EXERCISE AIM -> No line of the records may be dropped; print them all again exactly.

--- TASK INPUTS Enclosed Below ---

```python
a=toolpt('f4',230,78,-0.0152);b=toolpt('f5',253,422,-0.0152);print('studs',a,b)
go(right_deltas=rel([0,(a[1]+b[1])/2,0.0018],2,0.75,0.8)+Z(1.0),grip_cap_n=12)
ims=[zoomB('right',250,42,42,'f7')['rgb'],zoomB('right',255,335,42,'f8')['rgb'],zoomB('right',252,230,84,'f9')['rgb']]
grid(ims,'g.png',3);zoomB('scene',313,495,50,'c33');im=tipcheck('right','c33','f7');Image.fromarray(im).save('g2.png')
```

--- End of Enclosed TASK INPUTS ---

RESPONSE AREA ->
```python
a=toolpt('f4',230,78,-0.0152);b=toolpt('f5',253,422,-0.0152);print('studs',a,b)
go(right_deltas=rel([0,(a[1]+b[1])/2,0.0018],2,0.75,0.8)+Z(1.0),grip_cap_n=12)
ims=[zoomB('right',250,42,42,'f7')['rgb'],zoomB('right',255,335,42,'f8')['rgb'],zoomB('right',252,230,84,'f9')['rgb']]
grid(ims,'g.png',3);zoomB('scene',313,495,50,'c33');im=tipcheck('right','c33','f7');Image.fromarray(im).save('g2.png')
```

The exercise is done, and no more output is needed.